2010年から蒸溜所計画を開始し、2013年に国内2箇所の蒸溜所で製造された原酒を用いて試験熟成を行い、2015年に着工[2]、ラガヴーリンを規範としてスコットランドのフォーサイス社にポットスチルをはじめとした製造設備を発注[5]、2960平米の敷地内に408平米の蒸留棟と180平米の熟成庫2棟を建設し2016年10月より蒸留を開始し[2]、原料はスコットランド産麦芽を中心に北海道産・厚岸産の二条大麦も用い[6]、尾幌川上流の支流・ホマカイ川の水を用いて仕込み年間生産量約10万リットル規模で稼働し2017年には第2熟成庫が竣工[2]。
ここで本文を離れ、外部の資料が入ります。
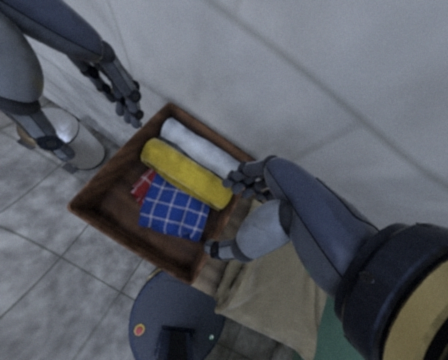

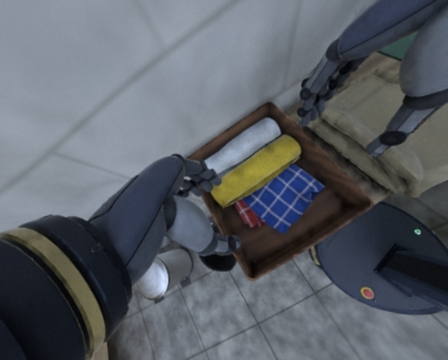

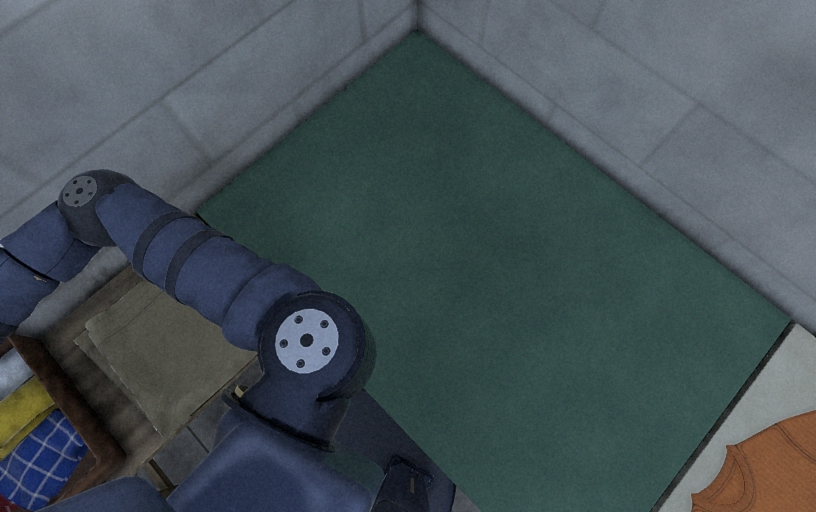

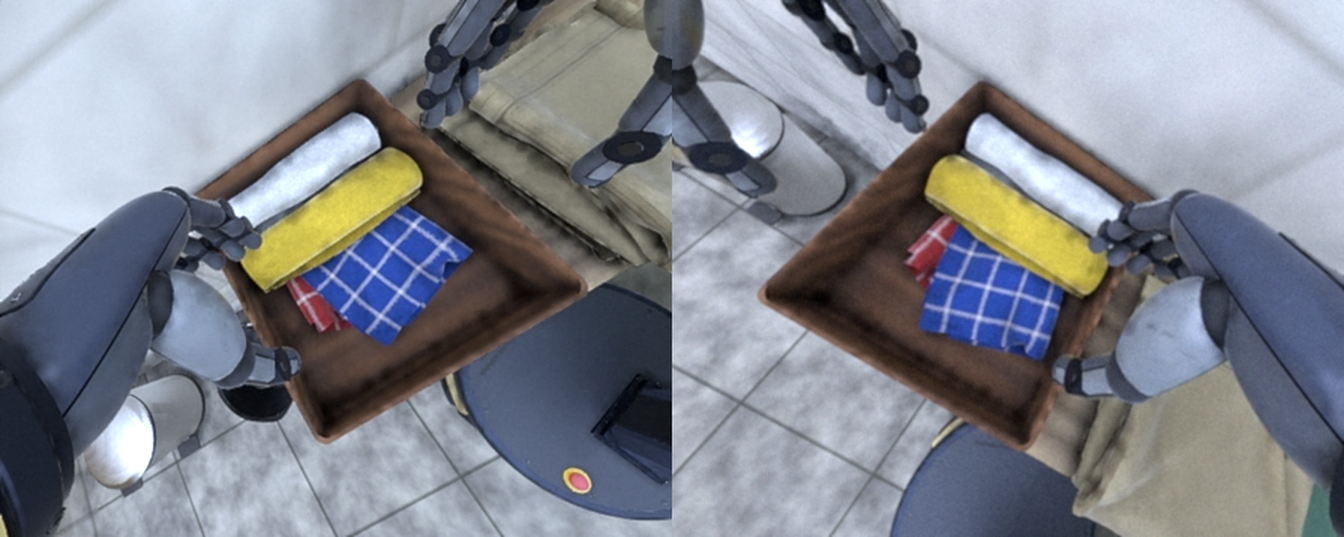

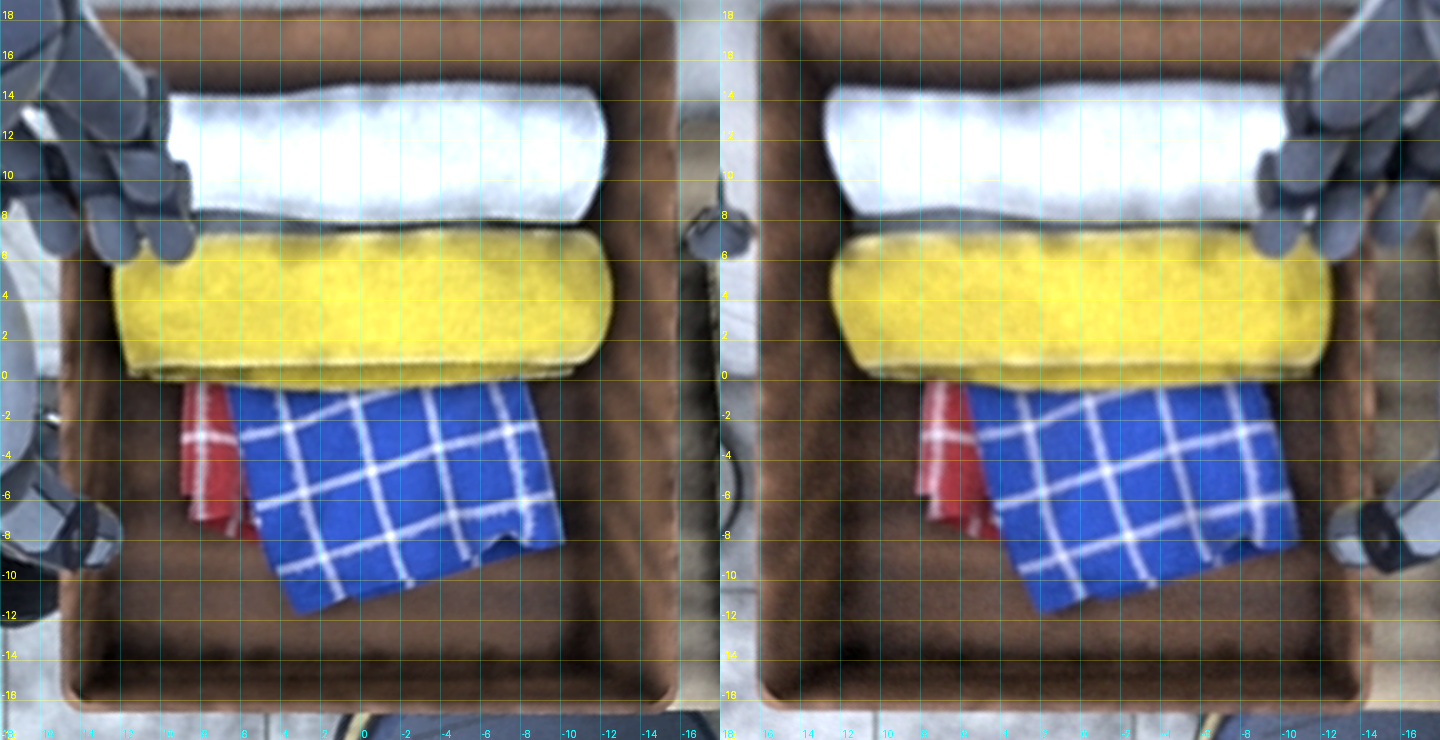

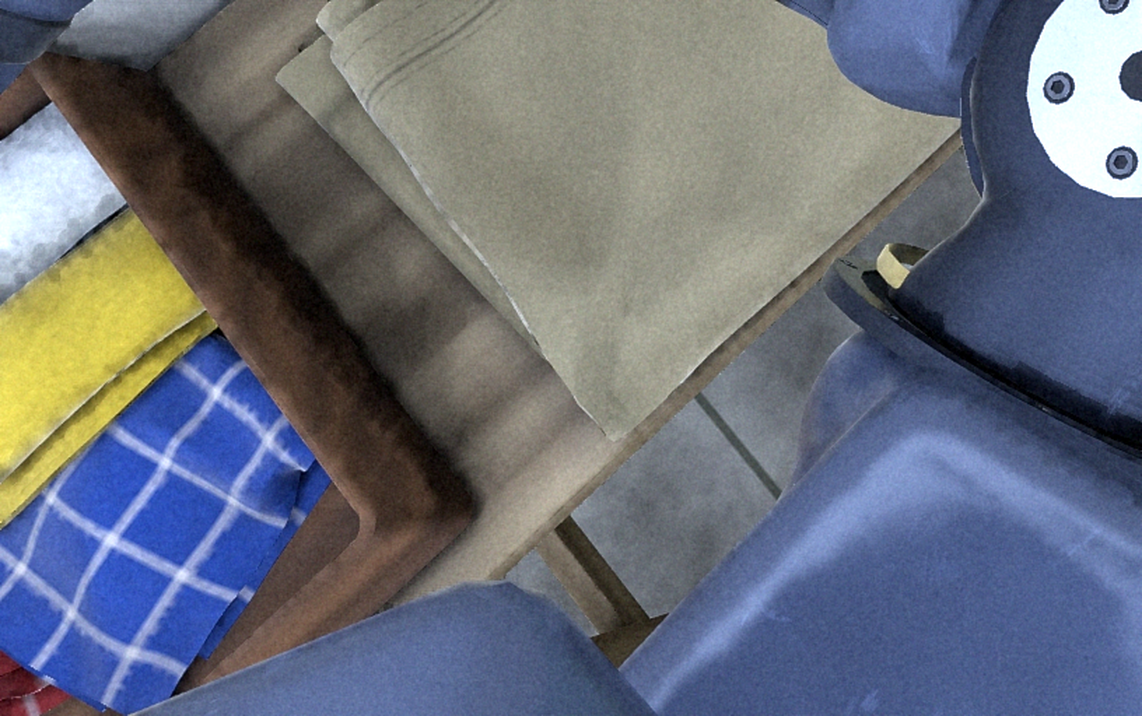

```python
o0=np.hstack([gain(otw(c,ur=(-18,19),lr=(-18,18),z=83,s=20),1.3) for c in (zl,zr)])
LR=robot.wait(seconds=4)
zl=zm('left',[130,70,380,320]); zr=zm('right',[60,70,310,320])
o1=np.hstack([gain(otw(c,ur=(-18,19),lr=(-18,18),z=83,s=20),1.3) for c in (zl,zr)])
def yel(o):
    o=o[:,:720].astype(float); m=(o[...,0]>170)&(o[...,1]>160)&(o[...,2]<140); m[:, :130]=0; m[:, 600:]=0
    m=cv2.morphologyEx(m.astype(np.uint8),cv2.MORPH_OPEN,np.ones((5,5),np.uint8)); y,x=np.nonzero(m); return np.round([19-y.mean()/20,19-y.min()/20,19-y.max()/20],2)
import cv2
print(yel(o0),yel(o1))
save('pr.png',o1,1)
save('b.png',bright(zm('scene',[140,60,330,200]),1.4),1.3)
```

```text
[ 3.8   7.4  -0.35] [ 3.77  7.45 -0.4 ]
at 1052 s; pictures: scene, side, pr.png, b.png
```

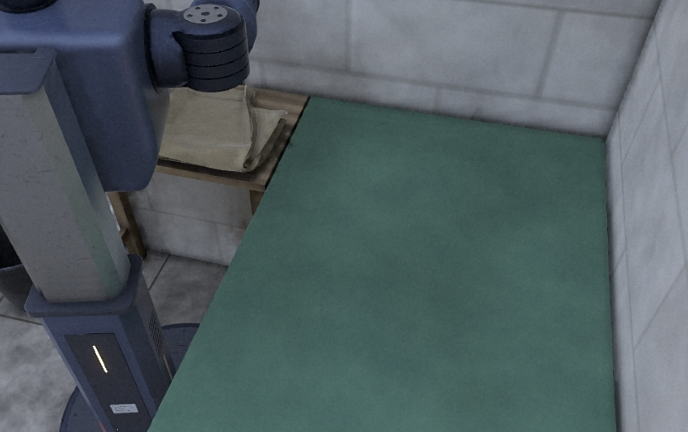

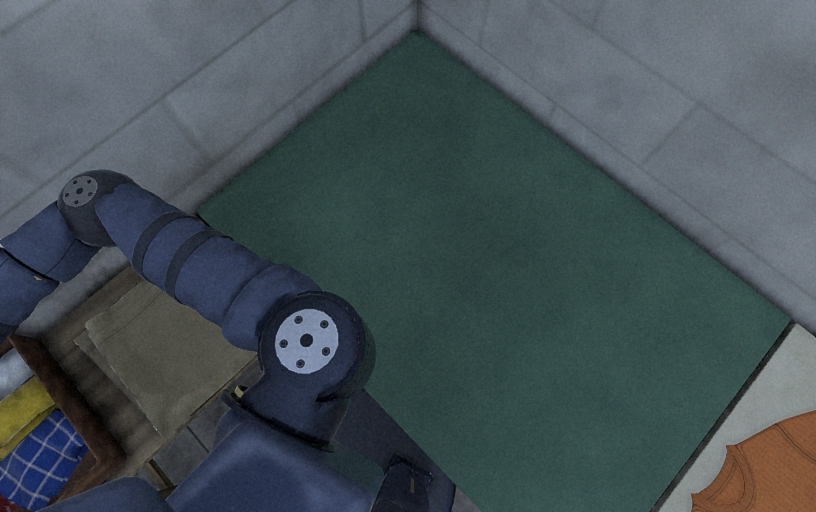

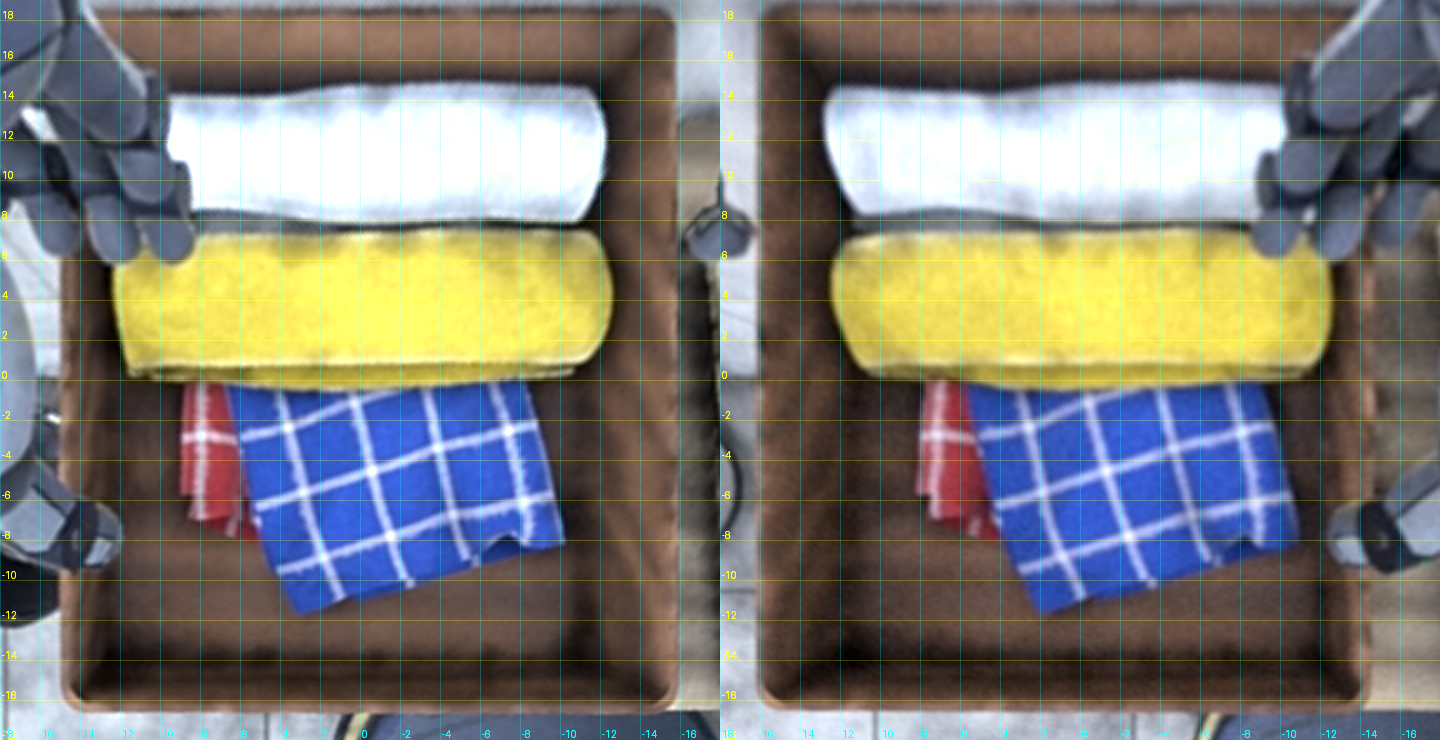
所長・チーフブレンダーには雪印メグミルク出身で[9]、堅展実業とは以前から得意先として面識がありヨーグルト製造などに携わっていた立崎勝幸が就任、ベンチャーウイスキーで製造技術を学んだ後一般的なウイスキー工場よりも厳格な品質管理を行う方針で指導を行っており[5]、国内のウイスキー蒸留所では初めてHACCP認証を取得[10]、また蒸溜所スタッフには酒類業界の出身者を登用せず独自の製造法を試行錯誤することを重視している[5]。2022年5月には製麦棟も稼働し自社での大麦乾燥も行う[11]。
2018年に最初の製品「厚岸NEW BORN FOUNDATIONS 1」、2020年2月には初のシングルモルト「厚岸ウイスキー サロルンカムイ」[12]、同年10月には初のフルボトル「厚岸シングルモルトウイスキー寒露」を発売[13]。「寒露」をはじめとして「二十四節気シリーズ」として製品を展開している[14]。
2022年には「厚岸ブレンデッドウイスキー処暑」がワールド・ウイスキー・アワード2022の「ワールドベスト・ブレンデッドウイスキー」部門にて世界最高賞を受賞[15]。
モルトウイスキー生産に加えグレーンウイスキーの製造拠点として冷涼な厚岸では穀類の栽培が困難なことからトウモロコシ・大麦の生産地である富良野市での工場建設も検討しており[16]、2021年に「山部熟成庫」を建設し試験熟成を開始[4]。2025年春季時点では試験熟成に成功し当初の富良野市内での操業の代替案として[17]、2027年度を目標に中富良野町内に第2蒸溜所の建設を計画[18]、厚岸と同等の年20万リットル程度の生産を想定する[8]。